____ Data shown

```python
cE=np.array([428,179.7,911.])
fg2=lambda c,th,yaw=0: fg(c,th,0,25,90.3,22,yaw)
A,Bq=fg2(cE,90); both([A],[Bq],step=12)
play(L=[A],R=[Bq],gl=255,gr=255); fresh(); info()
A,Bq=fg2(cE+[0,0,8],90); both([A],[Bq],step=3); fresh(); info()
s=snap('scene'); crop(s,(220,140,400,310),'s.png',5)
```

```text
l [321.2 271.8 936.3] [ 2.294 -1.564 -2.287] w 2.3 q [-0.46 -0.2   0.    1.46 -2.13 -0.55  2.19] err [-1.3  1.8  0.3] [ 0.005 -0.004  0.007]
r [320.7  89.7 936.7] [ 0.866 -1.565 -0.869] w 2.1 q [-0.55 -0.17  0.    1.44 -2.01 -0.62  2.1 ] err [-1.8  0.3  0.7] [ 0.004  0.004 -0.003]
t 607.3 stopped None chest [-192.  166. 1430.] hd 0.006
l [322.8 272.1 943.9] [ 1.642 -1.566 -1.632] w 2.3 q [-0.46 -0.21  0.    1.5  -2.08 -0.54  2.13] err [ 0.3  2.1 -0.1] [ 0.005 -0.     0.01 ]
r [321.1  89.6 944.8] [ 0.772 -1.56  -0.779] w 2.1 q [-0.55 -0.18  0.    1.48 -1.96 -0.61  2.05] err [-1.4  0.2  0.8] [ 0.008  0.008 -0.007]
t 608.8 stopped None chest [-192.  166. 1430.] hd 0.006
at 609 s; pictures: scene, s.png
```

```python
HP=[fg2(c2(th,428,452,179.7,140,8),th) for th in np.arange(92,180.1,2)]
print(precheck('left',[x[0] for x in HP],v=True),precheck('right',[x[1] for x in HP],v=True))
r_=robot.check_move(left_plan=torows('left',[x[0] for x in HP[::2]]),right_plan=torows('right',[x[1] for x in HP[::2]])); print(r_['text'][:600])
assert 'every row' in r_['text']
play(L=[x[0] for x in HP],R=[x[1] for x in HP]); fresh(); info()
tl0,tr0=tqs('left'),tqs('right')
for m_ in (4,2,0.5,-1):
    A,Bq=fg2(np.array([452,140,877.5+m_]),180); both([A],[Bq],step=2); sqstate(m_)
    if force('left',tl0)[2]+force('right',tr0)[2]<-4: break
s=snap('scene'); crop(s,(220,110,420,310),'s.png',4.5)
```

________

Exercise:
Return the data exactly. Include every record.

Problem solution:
```python
cE=np.array([428,179.7,911.])
fg2=lambda c,th,yaw=0: fg(c,th,0,25,90.3,22,yaw)
A,Bq=fg2(cE,90); both([A],[Bq],step=12)
play(L=[A],R=[Bq],gl=255,gr=255); fresh(); info()
A,Bq=fg2(cE+[0,0,8],90); both([A],[Bq],step=3); fresh(); info()
s=snap('scene'); crop(s,(220,140,400,310),'s.png',5)
```

```text
l [321.2 271.8 936.3] [ 2.294 -1.564 -2.287] w 2.3 q [-0.46 -0.2   0.    1.46 -2.13 -0.55  2.19] err [-1.3  1.8  0.3] [ 0.005 -0.004  0.007]
r [320.7  89.7 936.7] [ 0.866 -1.565 -0.869] w 2.1 q [-0.55 -0.17  0.    1.44 -2.01 -0.62  2.1 ] err [-1.8  0.3  0.7] [ 0.004  0.004 -0.003]
t 607.3 stopped None chest [-192.  166. 1430.] hd 0.006
l [322.8 272.1 943.9] [ 1.642 -1.566 -1.632] w 2.3 q [-0.46 -0.21  0.    1.5  -2.08 -0.54  2.13] err [ 0.3  2.1 -0.1] [ 0.005 -0.     0.01 ]
r [321.1  89.6 944.8] [ 0.772 -1.56  -0.779] w 2.1 q [-0.55 -0.18  0.    1.48 -1.96 -0.61  2.05] err [-1.4  0.2  0.8] [ 0.008  0.008 -0.007]
t 608.8 stopped None chest [-192.  166. 1430.] hd 0.006
at 609 s; pictures: scene, s.png
```

```python
HP=[fg2(c2(th,428,452,179.7,140,8),th) for th in np.arange(92,180.1,2)]
print(precheck('left',[x[0] for x in HP],v=True),precheck('right',[x[1] for x in HP],v=True))
r_=robot.check_move(left_plan=torows('left',[x[0] for x in HP[::2]]),right_plan=torows('right',[x[1] for x in HP[::2]])); print(r_['text'][:600])
assert 'every row' in r_['text']
play(L=[x[0] for x in HP],R=[x[1] for x in HP]); fresh(); info()
tl0,tr0=tqs('left'),tqs('right')
for m_ in (4,2,0.5,-1):
    A,Bq=fg2(np.array([452,140,877.5+m_]),180); both([A],[Bq],step=2); sqstate(m_)
    if force('left',tl0)[2]+force('right',tr0)[2]<-4: break
s=snap('scene'); crop(s,(220,110,420,310),'s.png',4.5)
```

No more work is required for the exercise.